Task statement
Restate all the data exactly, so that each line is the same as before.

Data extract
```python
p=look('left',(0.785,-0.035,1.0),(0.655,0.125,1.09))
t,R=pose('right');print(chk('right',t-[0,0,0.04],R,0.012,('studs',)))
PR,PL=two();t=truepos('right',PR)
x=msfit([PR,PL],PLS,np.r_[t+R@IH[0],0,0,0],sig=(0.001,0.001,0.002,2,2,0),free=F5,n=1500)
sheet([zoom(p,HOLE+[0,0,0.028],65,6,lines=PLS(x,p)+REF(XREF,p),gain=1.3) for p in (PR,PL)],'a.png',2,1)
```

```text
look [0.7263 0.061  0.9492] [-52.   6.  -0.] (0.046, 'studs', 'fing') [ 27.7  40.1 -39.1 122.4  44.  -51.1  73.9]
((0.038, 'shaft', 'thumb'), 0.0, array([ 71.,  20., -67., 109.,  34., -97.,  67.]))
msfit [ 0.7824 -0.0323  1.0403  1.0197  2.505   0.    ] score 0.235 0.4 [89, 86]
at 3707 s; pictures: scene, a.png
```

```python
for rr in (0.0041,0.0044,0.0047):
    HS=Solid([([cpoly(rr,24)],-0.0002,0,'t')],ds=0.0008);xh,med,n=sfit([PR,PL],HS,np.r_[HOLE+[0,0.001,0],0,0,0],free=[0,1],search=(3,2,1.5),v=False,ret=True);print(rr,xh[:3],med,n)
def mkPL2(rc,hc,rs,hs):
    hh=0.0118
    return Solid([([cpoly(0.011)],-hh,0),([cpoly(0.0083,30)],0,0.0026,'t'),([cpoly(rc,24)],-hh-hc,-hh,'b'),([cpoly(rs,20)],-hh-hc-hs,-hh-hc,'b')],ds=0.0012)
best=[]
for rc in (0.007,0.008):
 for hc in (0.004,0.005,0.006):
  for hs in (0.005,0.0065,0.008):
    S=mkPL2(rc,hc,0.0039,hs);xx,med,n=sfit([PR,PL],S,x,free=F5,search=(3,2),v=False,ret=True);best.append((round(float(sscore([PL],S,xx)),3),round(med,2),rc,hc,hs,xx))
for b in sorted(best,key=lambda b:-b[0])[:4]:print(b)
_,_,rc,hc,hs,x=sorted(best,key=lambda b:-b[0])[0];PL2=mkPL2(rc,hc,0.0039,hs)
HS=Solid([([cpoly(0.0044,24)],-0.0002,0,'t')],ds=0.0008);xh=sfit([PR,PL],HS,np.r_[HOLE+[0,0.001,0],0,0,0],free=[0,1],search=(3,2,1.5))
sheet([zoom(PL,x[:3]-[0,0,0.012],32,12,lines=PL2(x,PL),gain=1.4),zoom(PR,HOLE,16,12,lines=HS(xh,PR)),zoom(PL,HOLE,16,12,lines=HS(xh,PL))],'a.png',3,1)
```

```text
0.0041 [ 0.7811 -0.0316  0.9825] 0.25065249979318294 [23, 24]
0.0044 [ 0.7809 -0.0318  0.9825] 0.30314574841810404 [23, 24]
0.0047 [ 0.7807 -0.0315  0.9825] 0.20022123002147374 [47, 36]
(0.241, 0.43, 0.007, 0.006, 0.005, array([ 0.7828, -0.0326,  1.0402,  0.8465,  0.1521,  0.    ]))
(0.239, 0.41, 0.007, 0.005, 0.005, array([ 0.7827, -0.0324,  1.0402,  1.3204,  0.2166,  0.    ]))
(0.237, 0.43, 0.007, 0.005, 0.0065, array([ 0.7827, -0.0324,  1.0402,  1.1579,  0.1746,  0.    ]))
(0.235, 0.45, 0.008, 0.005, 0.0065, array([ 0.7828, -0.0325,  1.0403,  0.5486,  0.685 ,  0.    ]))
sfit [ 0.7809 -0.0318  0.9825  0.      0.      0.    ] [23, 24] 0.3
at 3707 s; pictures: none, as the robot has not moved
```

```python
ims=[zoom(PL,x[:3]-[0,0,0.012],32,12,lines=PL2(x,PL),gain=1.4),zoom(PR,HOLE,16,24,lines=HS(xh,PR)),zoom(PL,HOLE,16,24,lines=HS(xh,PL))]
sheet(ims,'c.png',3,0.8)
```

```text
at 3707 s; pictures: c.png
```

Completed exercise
```python
p=look('left',(0.785,-0.035,1.0),(0.655,0.125,1.09))
t,R=pose('right');print(chk('right',t-[0,0,0.04],R,0.012,('studs',)))
PR,PL=two();t=truepos('right',PR)
x=msfit([PR,PL],PLS,np.r_[t+R@IH[0],0,0,0],sig=(0.001,0.001,0.002,2,2,0),free=F5,n=1500)
sheet([zoom(p,HOLE+[0,0,0.028],65,6,lines=PLS(x,p)+REF(XREF,p),gain=1.3) for p in (PR,PL)],'a.png',2,1)
```

```text
look [0.7263 0.061  0.9492] [-52.   6.  -0.] (0.046, 'studs', 'fing') [ 27.7  40.1 -39.1 122.4  44.  -51.1  73.9]
((0.038, 'shaft', 'thumb'), 0.0, array([ 71.,  20., -67., 109.,  34., -97.,  67.]))
msfit [ 0.7824 -0.0323  1.0403  1.0197  2.505   0.    ] score 0.235 0.4 [89, 86]
at 3707 s; pictures: scene, a.png
```

```python
for rr in (0.0041,0.0044,0.0047):
    HS=Solid([([cpoly(rr,24)],-0.0002,0,'t')],ds=0.0008);xh,med,n=sfit([PR,PL],HS,np.r_[HOLE+[0,0.001,0],0,0,0],free=[0,1],search=(3,2,1.5),v=False,ret=True);print(rr,xh[:3],med,n)
def mkPL2(rc,hc,rs,hs):
    hh=0.0118
    return Solid([([cpoly(0.011)],-hh,0),([cpoly(0.0083,30)],0,0.0026,'t'),([cpoly(rc,24)],-hh-hc,-hh,'b'),([cpoly(rs,20)],-hh-hc-hs,-hh-hc,'b')],ds=0.0012)
best=[]
for rc in (0.007,0.008):
 for hc in (0.004,0.005,0.006):
  for hs in (0.005,0.0065,0.008):
    S=mkPL2(rc,hc,0.0039,hs);xx,med,n=sfit([PR,PL],S,x,free=F5,search=(3,2),v=False,ret=True);best.append((round(float(sscore([PL],S,xx)),3),round(med,2),rc,hc,hs,xx))
for b in sorted(best,key=lambda b:-b[0])[:4]:print(b)
_,_,rc,hc,hs,x=sorted(best,key=lambda b:-b[0])[0];PL2=mkPL2(rc,hc,0.0039,hs)
HS=Solid([([cpoly(0.0044,24)],-0.0002,0,'t')],ds=0.0008);xh=sfit([PR,PL],HS,np.r_[HOLE+[0,0.001,0],0,0,0],free=[0,1],search=(3,2,1.5))
sheet([zoom(PL,x[:3]-[0,0,0.012],32,12,lines=PL2(x,PL),gain=1.4),zoom(PR,HOLE,16,12,lines=HS(xh,PR)),zoom(PL,HOLE,16,12,lines=HS(xh,PL))],'a.png',3,1)
```

```text
0.0041 [ 0.7811 -0.0316  0.9825] 0.25065249979318294 [23, 24]
0.0044 [ 0.7809 -0.0318  0.9825] 0.30314574841810404 [23, 24]
0.0047 [ 0.7807 -0.0315  0.9825] 0.20022123002147374 [47, 36]
(0.241, 0.43, 0.007, 0.006, 0.005, array([ 0.7828, -0.0326,  1.0402,  0.8465,  0.1521,  0.    ]))
(0.239, 0.41, 0.007, 0.005, 0.005, array([ 0.7827, -0.0324,  1.0402,  1.3204,  0.2166,  0.    ]))
(0.237, 0.43, 0.007, 0.005, 0.0065, array([ 0.7827, -0.0324,  1.0402,  1.1579,  0.1746,  0.    ]))
(0.235, 0.45, 0.008, 0.005, 0.0065, array([ 0.7828, -0.0325,  1.0403,  0.5486,  0.685 ,  0.    ]))
sfit [ 0.7809 -0.0318  0.9825  0.      0.      0.    ] [23, 24] 0.3
at 3707 s; pictures: none, as the robot has not moved
```

```python
ims=[zoom(PL,x[:3]-[0,0,0.012],32,12,lines=PL2(x,PL),gain=1.4),zoom(PR,HOLE,16,24,lines=HS(xh,PR)),zoom(PL,HOLE,16,24,lines=HS(xh,PL))]
sheet(ims,'c.png',3,0.8)
```

```text
at 3707 s; pictures: c.png
```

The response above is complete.